“這次只是意外,但為何說總是跑路?”
白小翠目光清冷,看著正在撥弄篝火的江凡問道。
這個問題屬實不好回答,江凡將兔子翻了個面,沉思片刻,忽然對那女子說到:“你不是我娘子,是我在江邊撿到的溺水人,那老頭胡說八道的。所以,你可以隨時離開。”
女子卻毫無波動:“我知道。”
“知道?”江凡愣了下。
女子平靜的說:“我雖然失憶,卻不是傻子。”
這回輪到江凡不解:“那你為何也不問,還配合我們演戲?”
女子道:“不知來歷,沒處可去。”
“就這麼簡單?”
女子看他一眼:“世上的事,原本就簡單。”
江凡呆了呆,女子說話竟然很有道理。世上的事確實簡單,只是人給想複雜了而已。
“那麼你接下來的打算?”
“一起出事,一起跑路。”
江凡道:“跟著我恐怕受連累……”
女子卻道:“你從臨江閣回來,曾言及有匪徒沿江截殺年輕女子一事,未必是你連累我。”
江凡不由大是佩服,女子思路清晰,處理問題簡單直接,真不知以前是何等人物。
“如此,我們便一起跑路好了。不過……”他撓撓頭:“日後我該如何稱呼你呢?”
女子用看白痴一樣的目光看他一眼:“娘子,小翠,哪個不行?”
江凡語塞,確實,反正什麼也想不來,叫啥不行?
“好吧,將來若是你想起來,自可離去。”
女子道:“將來的事,將來再說。”
江凡沉默片刻道:“你就不想問問我是什麼人?”
女子道:“眼下你既不管我是什麼人,我又何必管你。日後你我對彼此而言是什麼人才有意義。”

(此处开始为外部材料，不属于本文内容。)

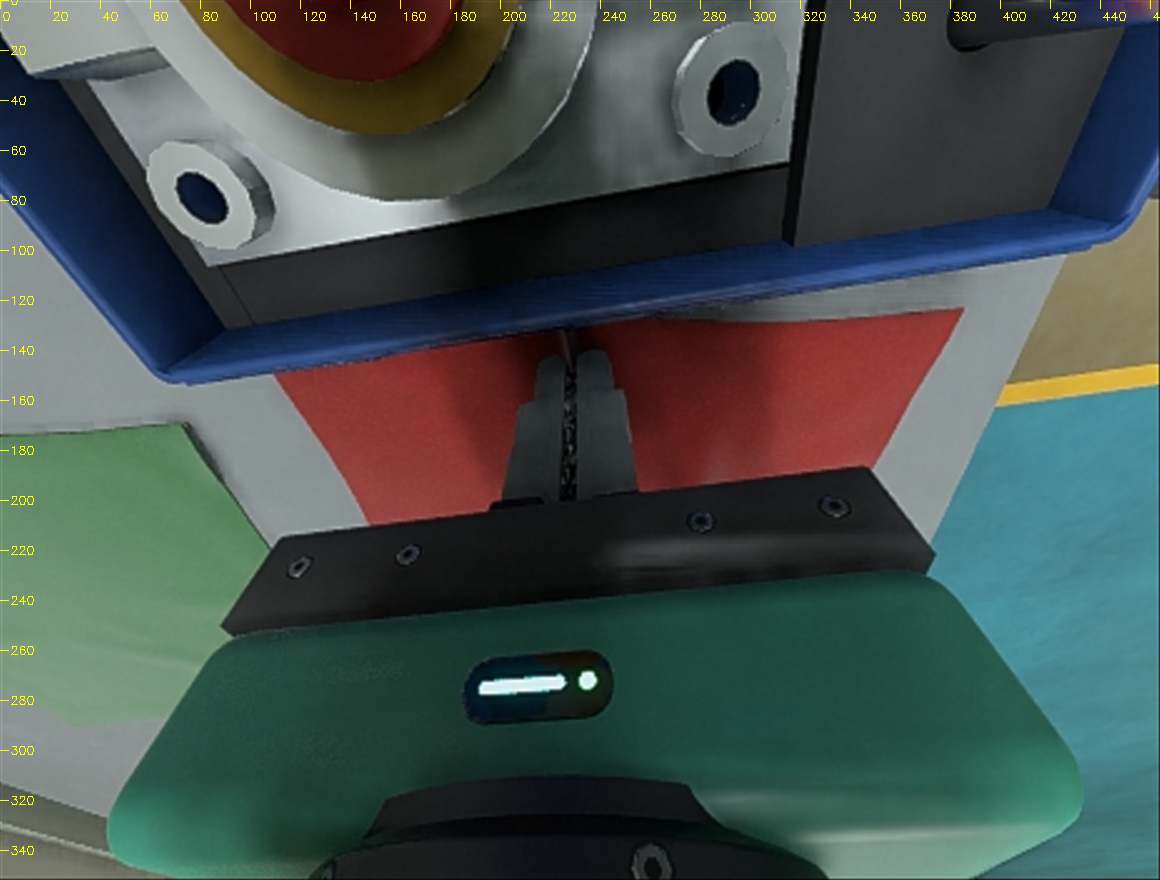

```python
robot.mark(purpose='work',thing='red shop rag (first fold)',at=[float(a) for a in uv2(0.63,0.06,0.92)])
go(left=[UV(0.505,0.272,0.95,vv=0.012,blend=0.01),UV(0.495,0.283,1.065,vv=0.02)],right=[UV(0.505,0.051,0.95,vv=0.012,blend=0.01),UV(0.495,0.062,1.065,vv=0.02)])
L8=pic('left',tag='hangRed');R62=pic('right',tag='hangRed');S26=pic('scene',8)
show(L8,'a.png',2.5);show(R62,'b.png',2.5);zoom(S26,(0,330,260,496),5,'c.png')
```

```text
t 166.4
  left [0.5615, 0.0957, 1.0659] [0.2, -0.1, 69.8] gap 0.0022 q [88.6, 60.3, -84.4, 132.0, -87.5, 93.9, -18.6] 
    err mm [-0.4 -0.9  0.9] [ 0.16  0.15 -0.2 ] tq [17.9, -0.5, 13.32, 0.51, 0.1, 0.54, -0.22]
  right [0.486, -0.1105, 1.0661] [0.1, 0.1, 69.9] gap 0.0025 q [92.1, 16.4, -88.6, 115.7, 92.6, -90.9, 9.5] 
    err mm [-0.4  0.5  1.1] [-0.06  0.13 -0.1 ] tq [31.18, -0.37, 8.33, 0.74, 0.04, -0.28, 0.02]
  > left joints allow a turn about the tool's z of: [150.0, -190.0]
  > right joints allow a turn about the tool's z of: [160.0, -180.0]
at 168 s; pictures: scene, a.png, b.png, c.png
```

江凡忍不住撓撓頭,嘴角泛起一絲笑意:“娘子,吃飯吧,別的不說,就算在野外,我的手藝也是一絕。”
女子接過一條兔子腿,伸出另外一隻手:“酒。”
江凡把葫蘆拋過去:“不多了,省著點喝。”
臨江閣。
“不好了,不好了!”小荷姑娘風風火火衝進屋內,見那錦衣女子便道:“小姐!出大事了!”